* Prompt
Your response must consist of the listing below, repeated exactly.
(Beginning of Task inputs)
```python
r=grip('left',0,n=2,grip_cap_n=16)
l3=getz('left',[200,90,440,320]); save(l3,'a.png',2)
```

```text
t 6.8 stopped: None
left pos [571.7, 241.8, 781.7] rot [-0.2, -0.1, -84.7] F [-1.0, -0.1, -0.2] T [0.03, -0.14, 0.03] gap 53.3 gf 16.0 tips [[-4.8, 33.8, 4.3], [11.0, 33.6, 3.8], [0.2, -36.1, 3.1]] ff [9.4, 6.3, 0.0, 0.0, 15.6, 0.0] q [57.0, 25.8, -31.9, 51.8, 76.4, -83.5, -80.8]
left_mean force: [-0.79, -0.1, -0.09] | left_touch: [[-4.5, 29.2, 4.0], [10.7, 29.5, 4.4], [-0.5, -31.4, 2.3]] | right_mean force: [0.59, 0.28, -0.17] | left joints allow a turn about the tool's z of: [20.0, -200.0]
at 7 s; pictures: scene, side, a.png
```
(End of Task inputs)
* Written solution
```python
r=grip('left',0,n=2,grip_cap_n=16)
l3=getz('left',[200,90,440,320]); save(l3,'a.png',2)
```

```text
t 6.8 stopped: None
left pos [571.7, 241.8, 781.7] rot [-0.2, -0.1, -84.7] F [-1.0, -0.1, -0.2] T [0.03, -0.14, 0.03] gap 53.3 gf 16.0 tips [[-4.8, 33.8, 4.3], [11.0, 33.6, 3.8], [0.2, -36.1, 3.1]] ff [9.4, 6.3, 0.0, 0.0, 15.6, 0.0] q [57.0, 25.8, -31.9, 51.8, 76.4, -83.5, -80.8]
left_mean force: [-0.79, -0.1, -0.09] | left_touch: [[-4.5, 29.2, 4.0], [10.7, 29.5, 4.4], [-0.5, -31.4, 2.3]] | right_mean force: [0.59, 0.28, -0.17] | left joints allow a turn about the tool's z of: [20.0, -200.0]
at 7 s; pictures: scene, side, a.png
```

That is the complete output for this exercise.